Yago se acercó hasta la barra y se sentó en uno de los taburetes frente a su madre. Estuvo un rato mirando como pasaba de un correo a otro en el móvil, y al cabo de un rato dijo:
– Mamá, no quiero dejar de respirar.
– ¿Qué has dicho Yago? – le preguntó su madre después de unos segundos, sin levantar la vista del móvil.
– No quiero dejar de respirar – repitió Yago un poco más fuerte.

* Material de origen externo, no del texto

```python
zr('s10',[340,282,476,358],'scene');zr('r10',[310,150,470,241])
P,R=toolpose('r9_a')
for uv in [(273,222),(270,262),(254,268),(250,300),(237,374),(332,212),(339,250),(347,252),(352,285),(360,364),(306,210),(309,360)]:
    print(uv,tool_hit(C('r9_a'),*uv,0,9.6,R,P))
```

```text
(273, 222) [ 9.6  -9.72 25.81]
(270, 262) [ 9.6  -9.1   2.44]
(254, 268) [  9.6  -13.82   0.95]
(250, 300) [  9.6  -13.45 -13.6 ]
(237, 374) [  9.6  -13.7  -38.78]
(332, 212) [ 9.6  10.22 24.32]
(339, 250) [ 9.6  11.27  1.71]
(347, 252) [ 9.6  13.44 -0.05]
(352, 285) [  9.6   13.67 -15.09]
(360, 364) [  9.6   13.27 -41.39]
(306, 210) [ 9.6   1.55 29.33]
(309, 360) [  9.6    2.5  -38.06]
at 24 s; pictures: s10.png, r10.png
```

Entonces Águeda levantó los ojos y miró a Yago con sorpresa:
– No vuelvas con esas tonterías – dijo mientras dejaba el móvil sobre la barra—, ya hablamos de esto al principio de curso. Tienes que dejar de respirar cuanto antes. Es más, ¡espero que seas el primer niño de España que deje de respirar!
– Pero mamá – repuso Yago –, tampoco es algo tan malo, vosotros todavía respiráis... ¡Déjame respirar unos años más, por favor!
La madre de Yago hizo un gesto con la mano abierta y le advirtió con una mirada seca que no siguiera insistiendo. Águeda era una persona muy exigente, especialmente con Yago, y siempre le decía que debía estar a la altura de sus antepasados, los Duques de Viento Recio y Monte Perdido.